Al llegar al fondo descubrí otro signo del hombre. Vi el primer camino que encontramos, un rugoso camino para tartanas y carretas, que habían dejado sus profundas roderas sobre el terreno calizo. Lo atravesamos y rodeamos un cerro más. Había allí otros signos de la existencia humana. Dos chiquillos salieron corriendo de una zanja; al parecer estaban apostados como vigías para dar aviso de que nos acercábamos. Dieron unas voces y echaron a correr por delante de nosotros, tomando un atajo que tal vez solo ellos conocieran. Trazamos otra curva en torno a una de las revueltas del valle y atravesamos un barranco. Pensé que era mi deber familiarizarme con los nombres de la comarca. ¿Cómo se llamaba el barranco? «¡El Espolón del Gallo!». ¿Y aquel cerro tan alto, a mi derecha? «¡El Otero!». Al cabo de otros cinco minutos de marcha vimos nuestra primera casa, una casa pequeña y aislada, hecha de cantiles de los cerros colindantes y argamasa. ¿También tenía nombre? En efecto. Se llamaba «Browndown»[1]. Tras otros diez minutos de marcha, a lo largo de los cuales nos adentramos cada vez más por las misteriosas y verdecientes revueltas del valle, por fin sobrevino el gran acontecimiento del día. El mozo de Finch señaló allá delante con la fusta y, sin variar su costumbre de expresarse con tres palabras bien breves incluso en un momento tan trascendente, dijo:

—¡Ya estamos aquí!

¡Así que eso es Dimchurch! Me sacudo el polvo calizo que se me ha pegado al dobladillo del vestido. Echo en falta al menos un espejo para verme, pero es en vano. La población (en número de unos cinco o seis habitantes) se ha reunido al recibir el aviso de los dos vigías, y me corresponde en calidad de mujer producir la mejor impresión de mí que me sea humanamente posible. Avanzamos por el estrecho camino. Sonrío a la población; la población, por su parte, me mira fijamente. A un lado veo que hay tres o cuatro casas de campo y un prado espacioso, aparte de una posada o taberna que se llama Las Manos Cruzadas, y otro prado; también veo una minúscula carnicería llena de sanguinolentos entresijos de oveja sobre una fuente de loza azul que hay en la ventana que hace las veces de escaparate, sin más viandas que esas, y más allá nada más que el campo abierto y de nuevo las colinas, que señalan el final del pueblo al menos por este flanco. Al otro lado, durante un buen trecho no hay más que un largo murete de piedras toscas que guarda los cobertizos de una granja algo alejada. Más allá aparece otro grupo de casas de campo, en una de las cuales resalta el sello de la civilización en forma de oficina de correos. En la oficina de correos se expenden asimismo los artículos de primera necesidad, ya sea calzado o panceta, galletas o telas, enaguas de crinolina o libros de religión. Más allá se ve otro murete de piedra, un jardín y una casa particular que se proclamaba sin duda como la casa rectoral. Todavía más allá, sobre una loma elevada por encima del pueblo, una iglesia aislada del resto, rematada por una minúscula torre circular retechada por una especie de apagavelas de teja roja. Detrás, las colinas y el cielo abierto. ¡Y eso es Dimchurch!

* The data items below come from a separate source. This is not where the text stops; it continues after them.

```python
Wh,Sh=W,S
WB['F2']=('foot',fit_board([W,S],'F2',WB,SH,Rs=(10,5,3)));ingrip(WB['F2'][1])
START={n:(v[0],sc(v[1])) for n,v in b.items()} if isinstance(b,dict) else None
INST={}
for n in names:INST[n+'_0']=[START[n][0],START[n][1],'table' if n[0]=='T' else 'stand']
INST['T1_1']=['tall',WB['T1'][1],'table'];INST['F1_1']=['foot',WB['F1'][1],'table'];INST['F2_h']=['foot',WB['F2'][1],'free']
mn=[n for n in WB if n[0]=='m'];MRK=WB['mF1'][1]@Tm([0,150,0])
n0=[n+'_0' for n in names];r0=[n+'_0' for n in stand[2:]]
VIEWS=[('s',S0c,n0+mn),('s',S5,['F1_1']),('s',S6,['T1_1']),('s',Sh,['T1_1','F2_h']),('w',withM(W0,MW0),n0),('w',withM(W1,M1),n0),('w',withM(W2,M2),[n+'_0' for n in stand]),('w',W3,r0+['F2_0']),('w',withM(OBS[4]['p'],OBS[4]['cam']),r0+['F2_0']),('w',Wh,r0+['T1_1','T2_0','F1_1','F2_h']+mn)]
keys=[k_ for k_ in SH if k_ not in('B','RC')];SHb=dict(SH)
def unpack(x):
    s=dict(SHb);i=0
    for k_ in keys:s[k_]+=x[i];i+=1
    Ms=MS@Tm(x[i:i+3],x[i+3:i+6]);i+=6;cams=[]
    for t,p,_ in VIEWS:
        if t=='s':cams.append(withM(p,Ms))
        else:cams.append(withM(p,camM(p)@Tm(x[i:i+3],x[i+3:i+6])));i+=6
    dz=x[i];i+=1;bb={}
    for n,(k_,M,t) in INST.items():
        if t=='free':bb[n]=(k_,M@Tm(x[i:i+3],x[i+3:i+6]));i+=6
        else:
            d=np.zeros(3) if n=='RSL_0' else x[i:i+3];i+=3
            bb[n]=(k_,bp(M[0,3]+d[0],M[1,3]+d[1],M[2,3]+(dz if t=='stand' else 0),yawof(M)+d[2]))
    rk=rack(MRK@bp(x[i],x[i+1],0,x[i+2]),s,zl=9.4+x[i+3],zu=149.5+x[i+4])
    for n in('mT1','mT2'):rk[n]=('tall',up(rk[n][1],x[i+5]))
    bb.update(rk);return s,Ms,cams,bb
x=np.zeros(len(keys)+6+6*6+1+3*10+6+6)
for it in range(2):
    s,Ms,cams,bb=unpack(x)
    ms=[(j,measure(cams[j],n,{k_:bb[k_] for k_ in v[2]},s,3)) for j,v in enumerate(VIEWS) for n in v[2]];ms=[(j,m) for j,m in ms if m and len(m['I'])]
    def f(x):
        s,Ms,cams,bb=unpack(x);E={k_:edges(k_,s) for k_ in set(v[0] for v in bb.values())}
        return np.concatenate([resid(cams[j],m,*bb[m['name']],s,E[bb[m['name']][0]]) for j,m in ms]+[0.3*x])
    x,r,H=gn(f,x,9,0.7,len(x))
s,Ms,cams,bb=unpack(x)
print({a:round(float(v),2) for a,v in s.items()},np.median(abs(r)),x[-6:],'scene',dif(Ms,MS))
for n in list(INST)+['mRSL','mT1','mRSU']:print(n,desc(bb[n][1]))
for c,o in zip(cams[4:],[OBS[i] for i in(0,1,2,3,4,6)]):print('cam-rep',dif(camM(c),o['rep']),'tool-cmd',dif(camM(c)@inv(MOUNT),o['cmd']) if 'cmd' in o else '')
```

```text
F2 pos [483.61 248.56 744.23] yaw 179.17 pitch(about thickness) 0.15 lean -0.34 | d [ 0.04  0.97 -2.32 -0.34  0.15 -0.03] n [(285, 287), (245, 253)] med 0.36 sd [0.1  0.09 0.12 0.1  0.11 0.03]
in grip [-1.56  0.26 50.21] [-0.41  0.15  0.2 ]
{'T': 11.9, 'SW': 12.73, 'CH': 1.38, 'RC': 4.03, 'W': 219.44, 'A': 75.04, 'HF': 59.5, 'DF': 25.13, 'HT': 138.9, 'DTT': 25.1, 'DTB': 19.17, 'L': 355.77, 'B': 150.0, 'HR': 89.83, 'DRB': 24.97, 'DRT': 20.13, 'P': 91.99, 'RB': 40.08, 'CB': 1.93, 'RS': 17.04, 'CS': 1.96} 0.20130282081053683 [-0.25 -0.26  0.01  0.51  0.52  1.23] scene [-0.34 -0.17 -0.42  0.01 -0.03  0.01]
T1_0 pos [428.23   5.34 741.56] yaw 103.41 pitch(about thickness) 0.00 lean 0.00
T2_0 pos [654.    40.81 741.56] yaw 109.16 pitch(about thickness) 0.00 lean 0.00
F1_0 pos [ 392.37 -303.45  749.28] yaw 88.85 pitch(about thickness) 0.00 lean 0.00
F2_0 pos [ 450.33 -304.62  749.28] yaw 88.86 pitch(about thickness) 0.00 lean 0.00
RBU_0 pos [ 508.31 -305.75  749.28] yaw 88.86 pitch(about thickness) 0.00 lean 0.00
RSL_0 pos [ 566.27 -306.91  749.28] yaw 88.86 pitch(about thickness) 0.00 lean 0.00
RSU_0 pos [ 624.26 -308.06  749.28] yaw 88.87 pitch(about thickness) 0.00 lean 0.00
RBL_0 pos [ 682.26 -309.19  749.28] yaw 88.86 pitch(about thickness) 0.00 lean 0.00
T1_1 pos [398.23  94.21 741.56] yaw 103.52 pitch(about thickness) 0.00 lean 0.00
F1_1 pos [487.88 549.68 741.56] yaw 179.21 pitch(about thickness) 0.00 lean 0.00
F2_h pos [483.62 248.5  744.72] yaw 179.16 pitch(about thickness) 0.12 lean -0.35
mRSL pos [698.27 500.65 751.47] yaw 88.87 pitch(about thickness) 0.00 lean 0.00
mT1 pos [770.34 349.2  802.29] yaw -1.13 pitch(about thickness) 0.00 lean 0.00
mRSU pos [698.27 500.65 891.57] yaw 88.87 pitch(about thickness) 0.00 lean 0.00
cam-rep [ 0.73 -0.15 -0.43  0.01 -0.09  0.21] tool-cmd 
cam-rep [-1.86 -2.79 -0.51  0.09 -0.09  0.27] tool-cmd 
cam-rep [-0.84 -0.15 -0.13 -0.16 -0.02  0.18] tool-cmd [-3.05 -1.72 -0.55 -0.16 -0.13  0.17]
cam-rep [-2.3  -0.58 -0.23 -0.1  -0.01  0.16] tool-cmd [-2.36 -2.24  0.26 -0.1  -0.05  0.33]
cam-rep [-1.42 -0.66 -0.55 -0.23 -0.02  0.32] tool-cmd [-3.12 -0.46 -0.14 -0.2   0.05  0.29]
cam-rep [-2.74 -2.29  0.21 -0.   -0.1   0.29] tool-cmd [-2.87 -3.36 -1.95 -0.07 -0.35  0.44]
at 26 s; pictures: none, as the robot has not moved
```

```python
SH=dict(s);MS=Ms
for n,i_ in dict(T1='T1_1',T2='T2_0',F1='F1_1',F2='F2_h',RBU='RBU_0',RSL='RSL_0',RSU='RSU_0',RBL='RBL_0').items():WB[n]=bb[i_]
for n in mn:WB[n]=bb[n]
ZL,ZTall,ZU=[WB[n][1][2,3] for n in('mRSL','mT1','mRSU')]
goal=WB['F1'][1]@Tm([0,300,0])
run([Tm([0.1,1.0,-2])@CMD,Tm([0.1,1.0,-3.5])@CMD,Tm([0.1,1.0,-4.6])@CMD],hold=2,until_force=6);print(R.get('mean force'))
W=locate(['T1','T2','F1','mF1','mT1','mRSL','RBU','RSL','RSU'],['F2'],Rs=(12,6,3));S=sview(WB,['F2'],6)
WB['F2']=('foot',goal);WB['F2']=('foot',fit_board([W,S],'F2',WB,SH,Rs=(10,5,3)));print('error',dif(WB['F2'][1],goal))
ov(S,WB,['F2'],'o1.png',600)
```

En cuanto a sus habitantes, ¿qué diré? Supongo que debo decir la verdad.

Me fijé en que había un caballero de buena cuna entre los lugareños, y era un perro pastor. Él solo me hizo los honores. Tenía un rabo corto, que meneó para saludarme con extrema dificultad, y una cara bonachona, blanca y negra, que me arrimó amistosamente a la mano. «Sea bienvenida, madame Pratolungo, a Dimchurch; tenga la bondad de disculpar a estos labriegos, hombres y mujeres por igual, que han salido a mirarla boquiabiertos. El buen Dios que nos ha hecho a todos también los hizo a ellos, ¡pero ya ve usted, no ha tenido el mismo éxito que al hacernos a usted y a mí!». Resulta que soy una de las contadas personas que son capaces de leer el lenguaje de los perros tal como se escribe en las caras de los perros. Y en esta ocasión traduzco como es debido el lenguaje del caballero pastor ovejero.

Abrimos la puerta de la rectoría y entramos. Así llegó prósperamente a término mi viaje por tierra, a través de las colinas del sur de Inglaterra.